52nd Annual Meeting of the APS Division of Plasma Physics
Volume 55, Number 15
Monday–Friday, November 8–12, 2010;
Chicago, Illinois
Session UI2: Space and Astrophysical Plasmas II
2:00 PM–5:00 PM,
Thursday, November 11, 2010
Room: Grand Ballroom CD
Chair: Mark Nornberg, University of Wisconsin-Madison
Abstract ID: BAPS.2010.DPP.UI2.1
Abstract: UI2.00001 : Formation and Interaction of Flux Ropes in 3D Collisionless Magnetic Reconnection
2:00 PM–2:30 PM
Preview Abstract
Abstract
Author:
William Daughton
(Los Alamos National Laboratory)
Magnetic reconnection is important in a diverse range of applications including solar
flares, geomagnetic substorms and a variety of astrophysical problems. For
collisionless regimes, most kinetic studies have considered ion-scale current sheets
using 2D models. These layers are unstable to the tearing instability which gives
rise to the onset of reconnection and the formation of magnetic islands. As the
dynamics develops, new electron-scale current layers are formed extending
outwards from the diffusion regions, and these are often unstable to the formation
of secondary islands.

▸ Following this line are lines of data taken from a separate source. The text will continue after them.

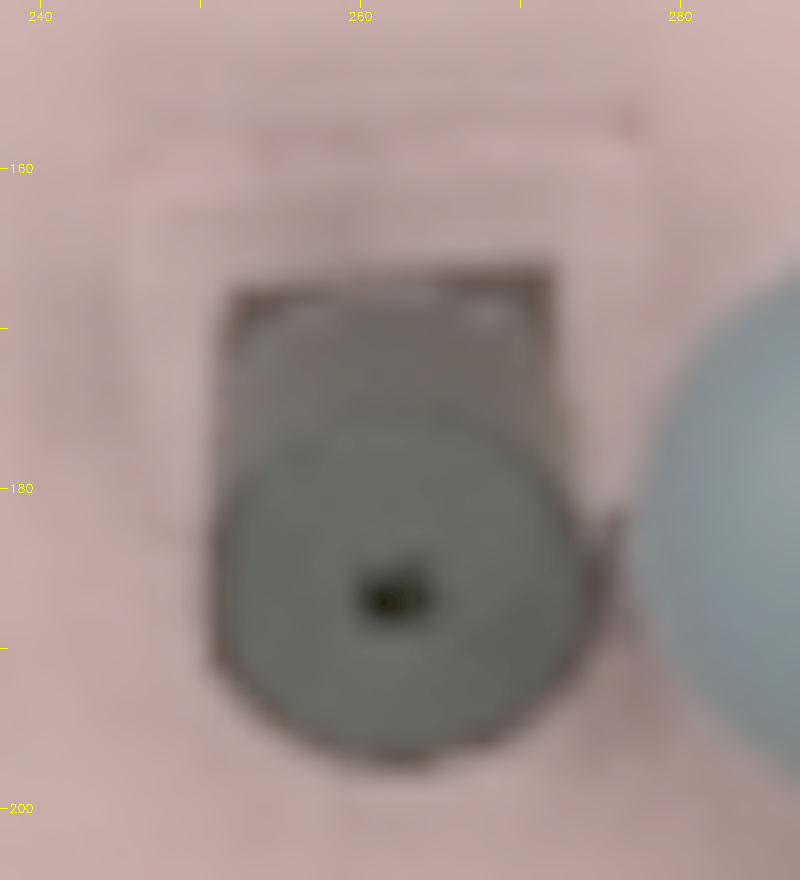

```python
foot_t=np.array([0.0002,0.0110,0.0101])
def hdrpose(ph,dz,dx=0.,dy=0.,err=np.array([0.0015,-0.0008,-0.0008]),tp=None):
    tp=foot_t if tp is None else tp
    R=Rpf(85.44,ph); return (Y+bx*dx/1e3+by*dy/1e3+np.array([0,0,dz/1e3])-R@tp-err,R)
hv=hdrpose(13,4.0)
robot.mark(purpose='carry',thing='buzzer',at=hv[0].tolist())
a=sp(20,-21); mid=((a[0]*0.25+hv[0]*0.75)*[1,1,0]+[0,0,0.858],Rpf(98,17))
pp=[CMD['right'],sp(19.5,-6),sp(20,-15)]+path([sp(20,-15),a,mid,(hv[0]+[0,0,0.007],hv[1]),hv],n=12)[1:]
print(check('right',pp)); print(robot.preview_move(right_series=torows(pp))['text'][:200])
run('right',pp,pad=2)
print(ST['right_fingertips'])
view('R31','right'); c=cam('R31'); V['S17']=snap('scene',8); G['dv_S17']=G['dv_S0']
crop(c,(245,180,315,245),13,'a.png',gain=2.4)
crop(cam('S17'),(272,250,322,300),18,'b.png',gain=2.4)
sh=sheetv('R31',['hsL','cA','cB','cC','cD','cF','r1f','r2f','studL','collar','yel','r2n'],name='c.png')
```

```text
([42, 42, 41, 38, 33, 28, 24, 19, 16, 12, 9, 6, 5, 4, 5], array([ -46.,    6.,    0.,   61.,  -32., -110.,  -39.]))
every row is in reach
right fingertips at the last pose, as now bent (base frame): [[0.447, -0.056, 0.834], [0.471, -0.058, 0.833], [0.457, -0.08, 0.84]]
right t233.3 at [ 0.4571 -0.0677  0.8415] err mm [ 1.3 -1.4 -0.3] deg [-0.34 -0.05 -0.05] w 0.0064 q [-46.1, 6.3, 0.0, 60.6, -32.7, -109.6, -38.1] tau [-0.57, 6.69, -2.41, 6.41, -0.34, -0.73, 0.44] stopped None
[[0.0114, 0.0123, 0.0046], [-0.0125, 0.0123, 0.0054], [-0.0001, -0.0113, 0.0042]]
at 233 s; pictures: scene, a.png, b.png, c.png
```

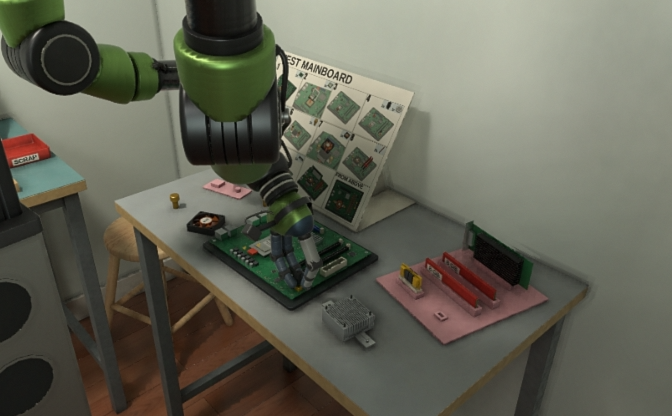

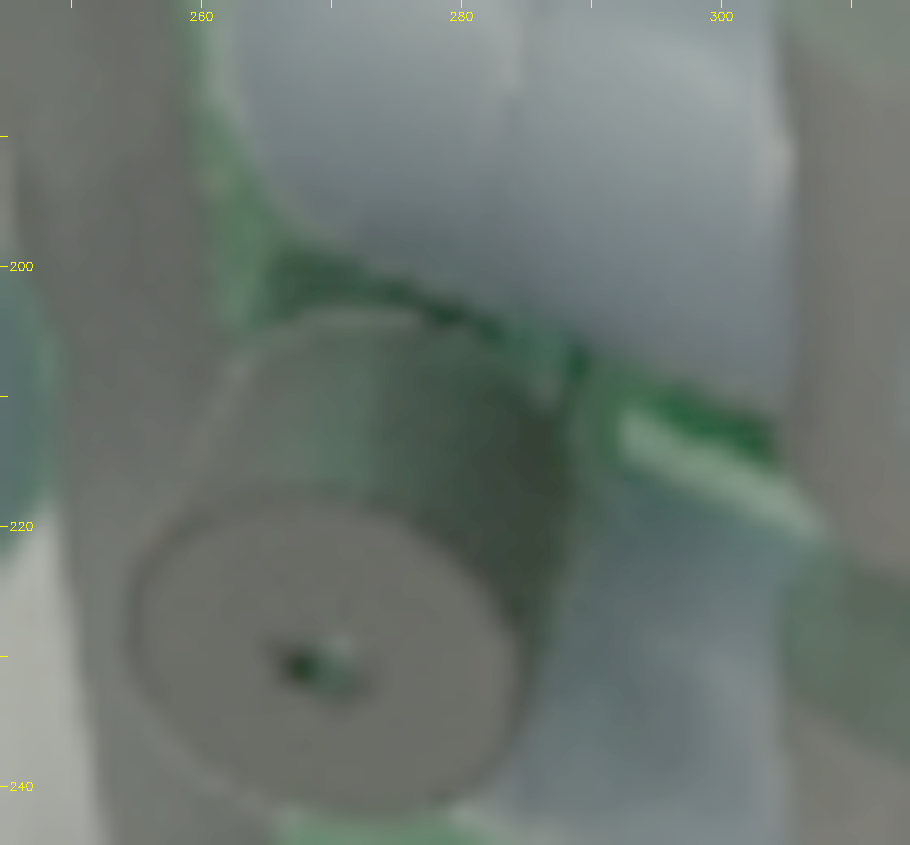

In this work, we demonstrate there are some profound
differences in extending these previous 2D results to real 3D systems. With a finite
guide field, tearing modes are unstable at resonant surfaces across the initial layer,
corresponding to oblique angles relative to the standard 2D geometry. The 2D
models artificially suppress these oblique modes and greatly restrict the manner in
which magnetic islands can interact. In real 3D systems, both primary and
secondary islands correspond to extended flux ropes, which can interact in a variety
of complex ways not possible in 2D. Here, we address these challenges using Vlasov
theory and 3D kinetic simulations. The linear stability of collisionless tearing is
calculated using an exact integro-differential treatment, and these results are
compared with an asymptotic approach to gain insight into the range of unstable
oblique modes and the main parametric dependencies. The results are used to guide
and interpret 3D kinetic simulations performed on two petascale computers ({\em
Roadrunner} and {\em Kraken}). These unprecedented simulations, using up to ~1.3
trillion particles, have revealed an inherently 3D evolution featuring the formation
and interaction of flux ropes within the initial current layer, followed by the
subsequent generation of secondary flux ropes within the elongated current sheets
extending outward from the diffusion region as well as along the separatrices.
These results may have far-reaching implications for a range of basic issues,
including the structure of the exhaust, the dissipation rate of magnetic energy, the
generation of stochastic magnetic fields and the transport of particles.